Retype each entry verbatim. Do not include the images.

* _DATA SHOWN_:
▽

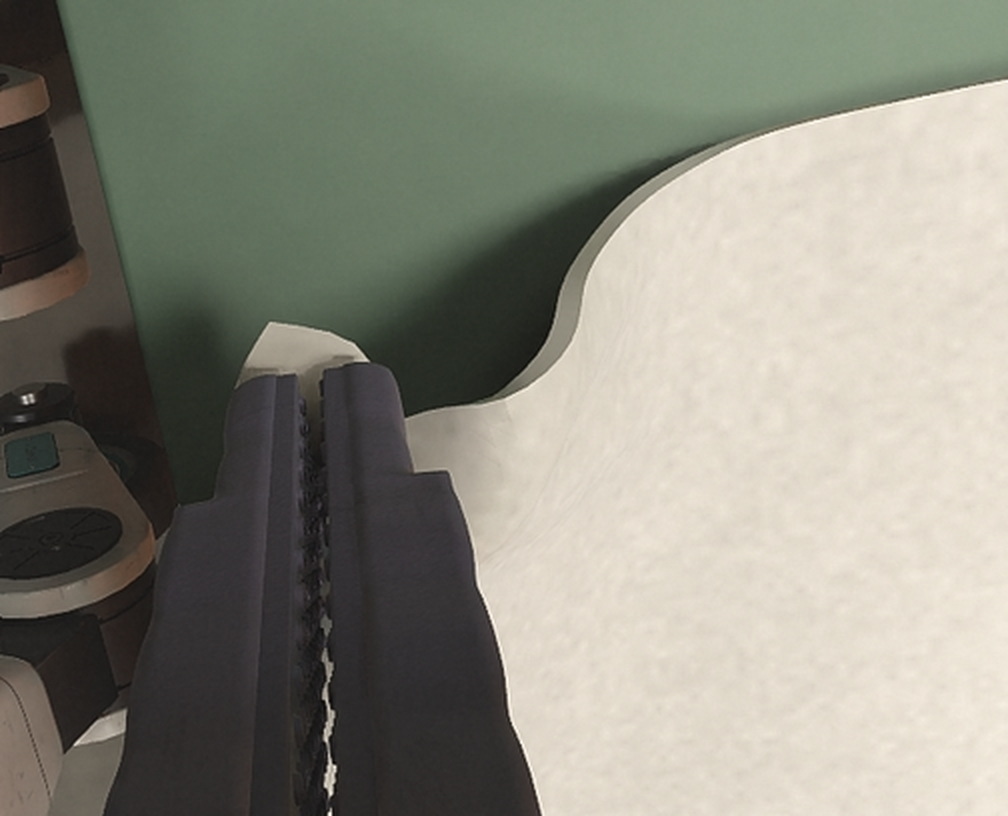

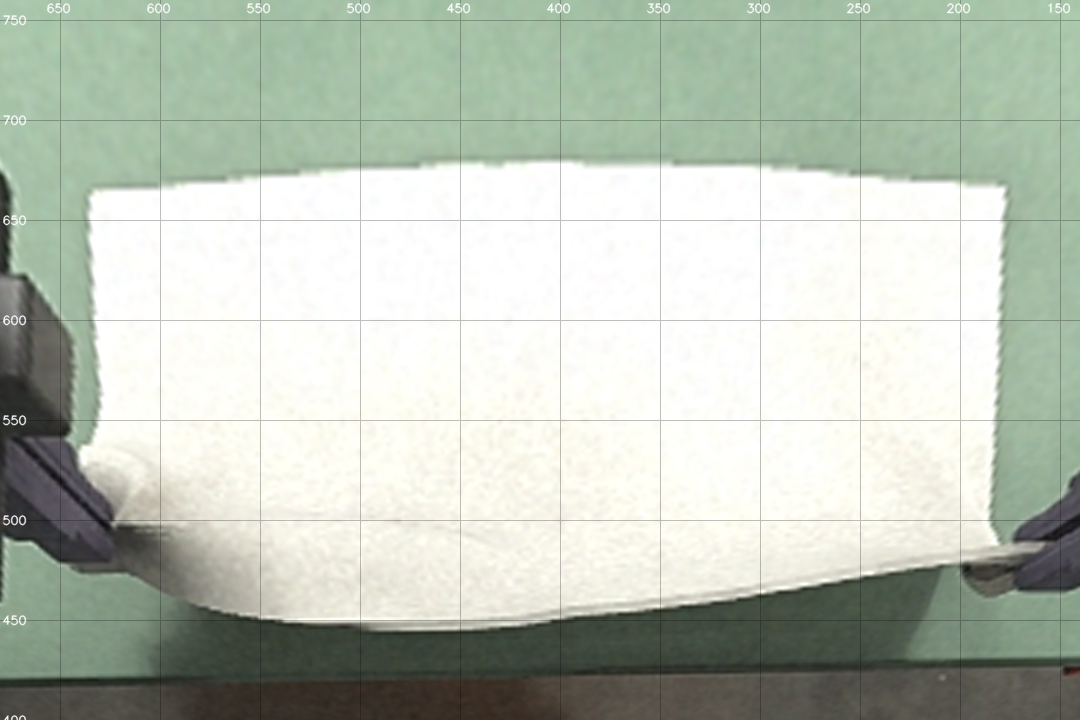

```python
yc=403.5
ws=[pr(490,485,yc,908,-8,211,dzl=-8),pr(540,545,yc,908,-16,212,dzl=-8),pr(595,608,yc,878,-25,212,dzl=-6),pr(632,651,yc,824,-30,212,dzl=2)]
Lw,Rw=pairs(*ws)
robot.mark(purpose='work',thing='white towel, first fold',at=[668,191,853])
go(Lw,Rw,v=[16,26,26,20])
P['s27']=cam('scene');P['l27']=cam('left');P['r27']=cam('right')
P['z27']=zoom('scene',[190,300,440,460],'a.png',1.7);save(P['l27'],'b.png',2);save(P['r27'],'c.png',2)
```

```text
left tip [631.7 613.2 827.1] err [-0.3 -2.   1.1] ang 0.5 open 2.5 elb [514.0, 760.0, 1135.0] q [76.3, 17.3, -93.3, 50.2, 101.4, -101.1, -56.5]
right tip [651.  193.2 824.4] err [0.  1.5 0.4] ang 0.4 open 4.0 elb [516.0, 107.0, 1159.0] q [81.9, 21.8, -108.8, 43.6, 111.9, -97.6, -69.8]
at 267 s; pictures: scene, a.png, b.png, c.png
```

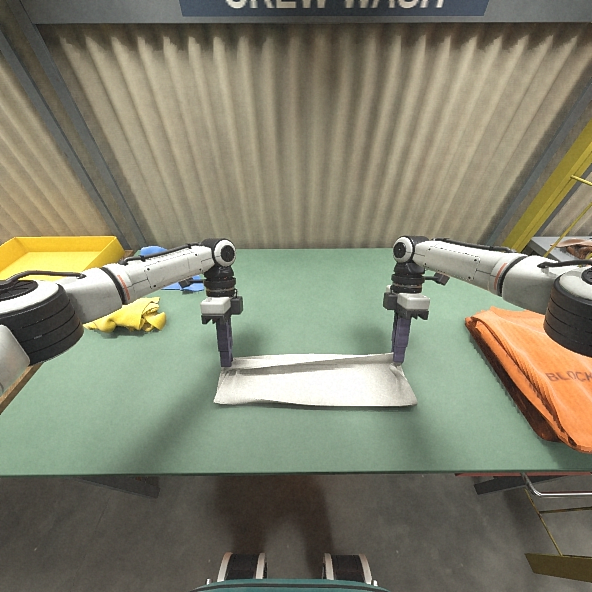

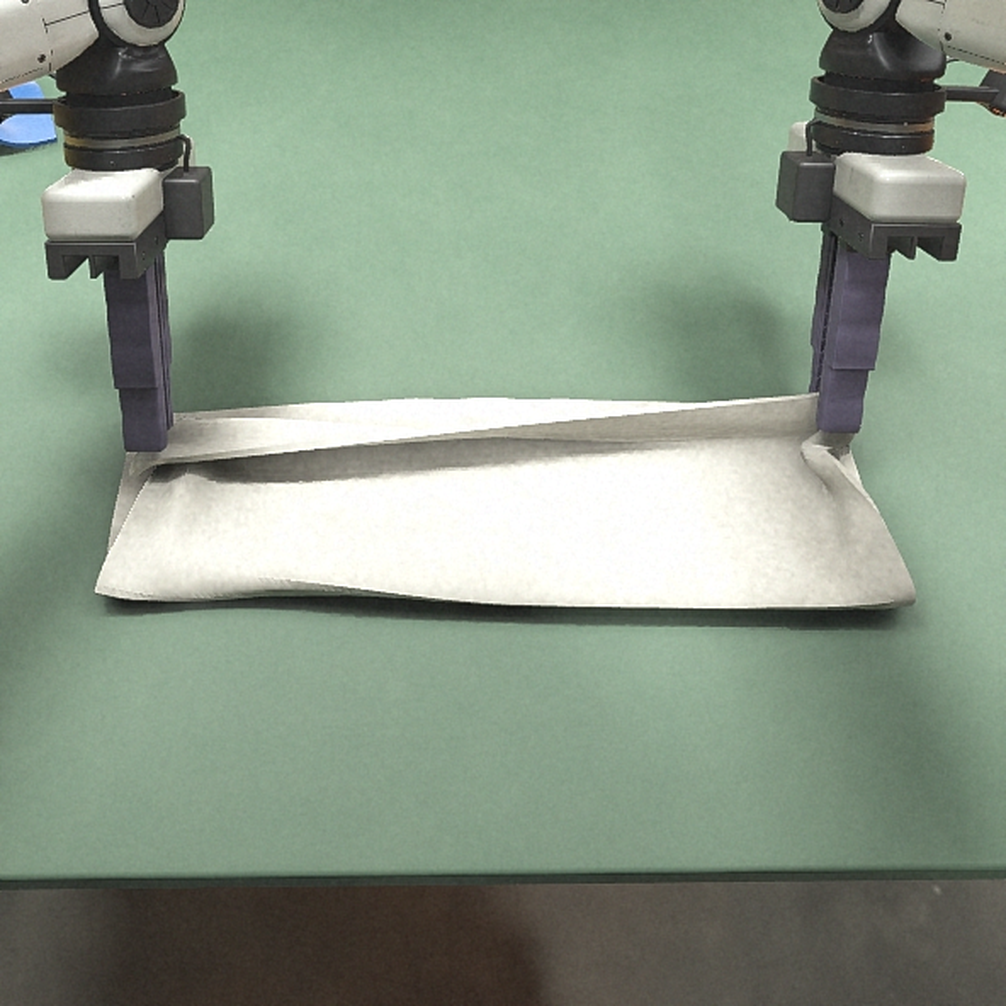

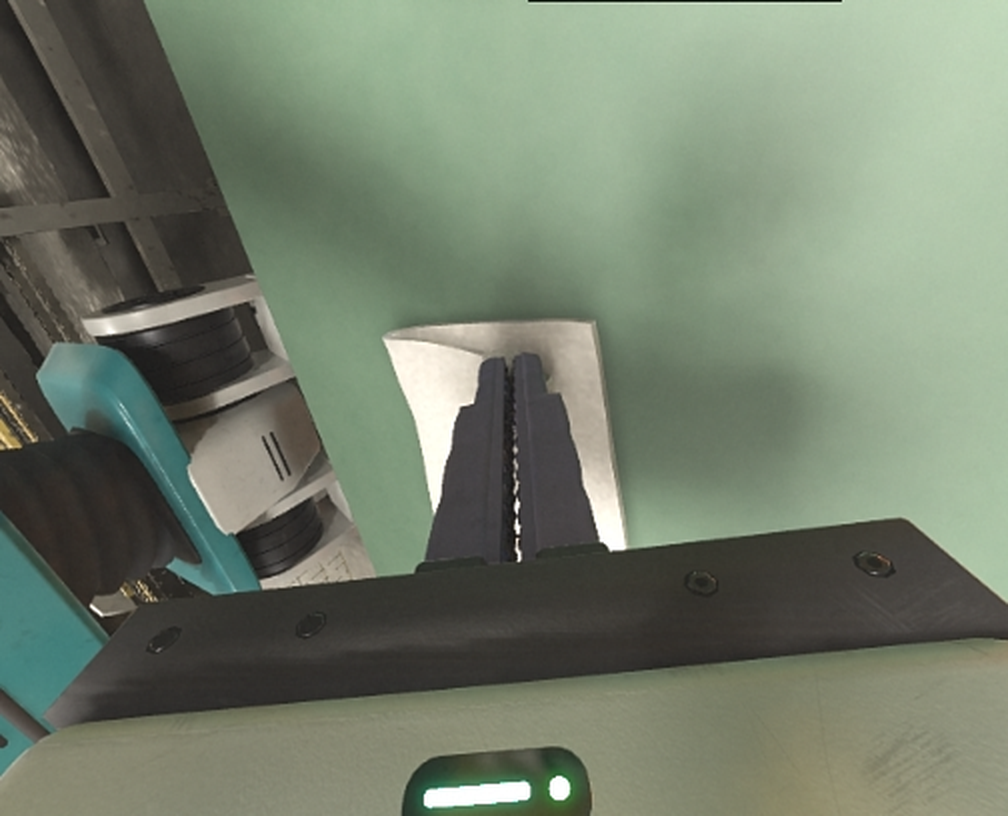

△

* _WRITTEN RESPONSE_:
```python
yc=403.5
ws=[pr(490,485,yc,908,-8,211,dzl=-8),pr(540,545,yc,908,-16,212,dzl=-8),pr(595,608,yc,878,-25,212,dzl=-6),pr(632,651,yc,824,-30,212,dzl=2)]
Lw,Rw=pairs(*ws)
robot.mark(purpose='work',thing='white towel, first fold',at=[668,191,853])
go(Lw,Rw,v=[16,26,26,20])
P['s27']=cam('scene');P['l27']=cam('left');P['r27']=cam('right')
P['z27']=zoom('scene',[190,300,440,460],'a.png',1.7);save(P['l27'],'b.png',2);save(P['r27'],'c.png',2)
```

```text
left tip [631.7 613.2 827.1] err [-0.3 -2.   1.1] ang 0.5 open 2.5 elb [514.0, 760.0, 1135.0] q [76.3, 17.3, -93.3, 50.2, 101.4, -101.1, -56.5]
right tip [651.  193.2 824.4] err [0.  1.5 0.4] ang 0.4 open 4.0 elb [516.0, 107.0, 1159.0] q [81.9, 21.8, -108.8, 43.6, 111.9, -97.6, -69.8]
at 267 s; pictures: scene, a.png, b.png, c.png
```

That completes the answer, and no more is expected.